Somalia
una guerra dimenticata
dal corrispondente Rai a Nairobi Enzo Nucci
E’ ancora una volta la popolazione civile a pagare il prezzo più alto dello scontro che oppone in Somalia le forze militari del Governo Federale di Transizione (appoggiato dalla comunità internazionale) ai ribelli islamici radicali, legati ad Al Qaeda.
Dall’inizio di febbraio – secondo l’Alto Commissariato per i Rifugiati delle Nazioni Unite – sono più di ottomila i civili che hanno già lasciato Mogadiscio per sfuggire ai combattimenti che infuriano nella zona settentrionale della capitale. Molti si sarebbero diretti verso il corridoio di Afgooye, dove sono ammassati ben 366 mila profughi in campi privi di acqua, toilettes, e che neanche le organizzazioni internazionali riescono a sfamare per l’alto rischio nella distribuzione degli aiuti alimentari. Il corridoio di Afgooye si estende per 30 chilometri a est di Mogadiscio: qui c’è la maggior concentrazione di sfollati al mondo.

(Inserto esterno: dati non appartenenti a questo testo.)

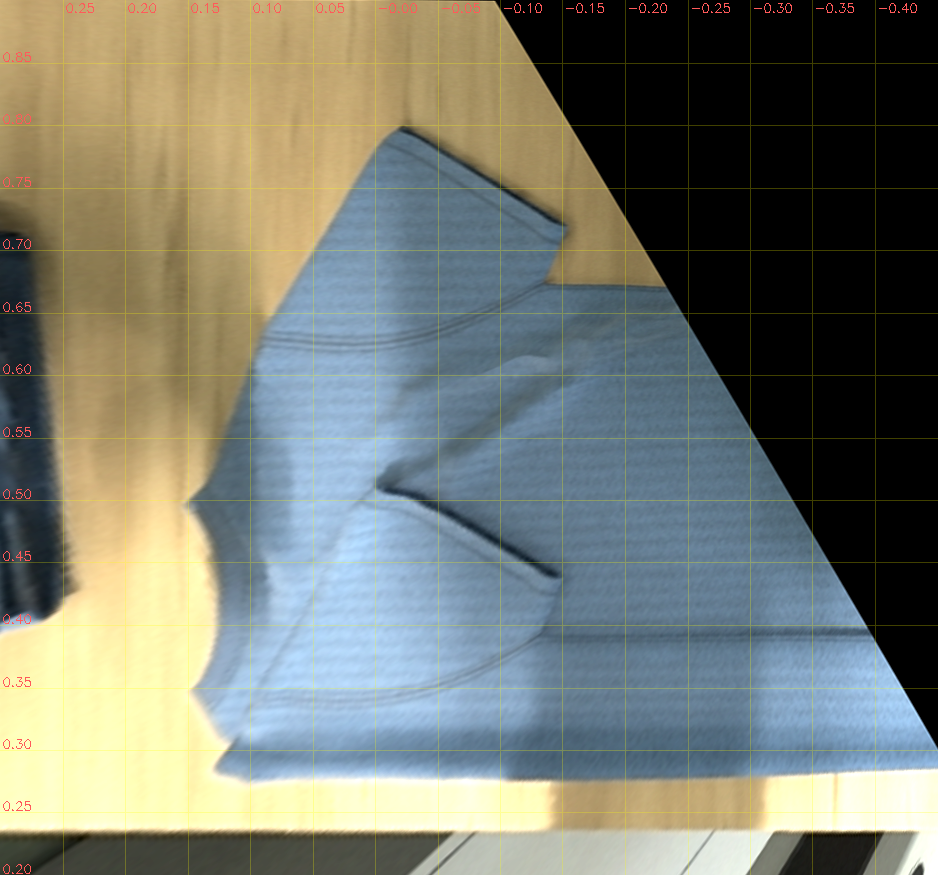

Più di 250 mila civili sono stati costretti a lasciare Mogadiscio da maggio scorso. In Somalia ci sono un milione e 400 mila sfollati interni mentre oltre 560 mila persone vivono come rifugiati negli stati africani confinanti.
L’Alto Commissariato dell’Onu si dice preoccupato per l’acuirsi della violenza ed ha rinnovato l’appello ai combattenti (sia governativi che i ribelli) a rispettare il diritto umanitario internazionale, violato sistematicamente ed all’origine delle fughe forzate.
Questa nuova ondata di violenza è stata causata dalla preparazione di una offensiva militare che le forze governative stanno preparando ammassando militari nella zona nord di Mogadiscio.
La risposta dei radicali islamici non è tardata con agguati ed attacchi che hanno causato decine di morte. Inoltre gli Shebab (il gruppo più estremista) ha lanciato un appello alla guerra totale contro il Governo di Transizione che “ha annunciato di lanciare con l’appoggio dell’Amisom (la forza di pace dell’Unione Africana) una offensiva contro gli Shebab ed i loro alleati di Hezb al-Islam”.
Il Governo di Transizione è nell’impossibilità di guidare il paese perché privo di una leadership riconosciuta dalla gente, dilaniato da guerre intestine che lo indeboliscono giorno per giorno. La sfida dei radicali si fa sempre più sfacciata con l’attacco diretto a ministri e componenti del governo. Per capire la totale mancanza di agibilità politica in Somalia, basti pensare che esiste sulla carta un parlamento che non si riunisce perché a Mogadiscio mancano le condizioni necessarie di sicurezza. La metà dei deputati – dice Muhammad Omar Talha, vice presidente dell’assemblea legislativa – vive all’estero per timore di essere uccisa. “Almeno 47 parlamentari hanno già chiesto asilo politico in Europa. Hanno lasciato la Somalia con la scusa di effettuare visite ufficiali chiedendo poi ospitalità una volta al sicuro” ha aggiunto Talha.
Il pericolo che il conflitto somalo possa espandersi nei paesi confinanti è alla base delle preoccupazioni del Kenya che smentisce di star preparando azioni militari contro gli Shebab, assicurando il proprio sostegno al governo somalo. Ma molti abitanti delle zone di confine tra i due paesi assicurano che i militari di Nairobi hanno rafforzato la loro presenza nell’area.
La Somalia resta uno dei principali problemi della politica internazionale. Dopo i “rischi” Iraq e Afghanistan, potrebbe imporsi all’attenzione del mondo la polveriera Somalia, dilaniata da 19 anni di guerra civile e dove l’unica alternativa al fallimento della comunità internazionale di trovare soluzioni politiche per arrivare alla pace sembra essere il successo dei radicali legati ad Al Qaeda.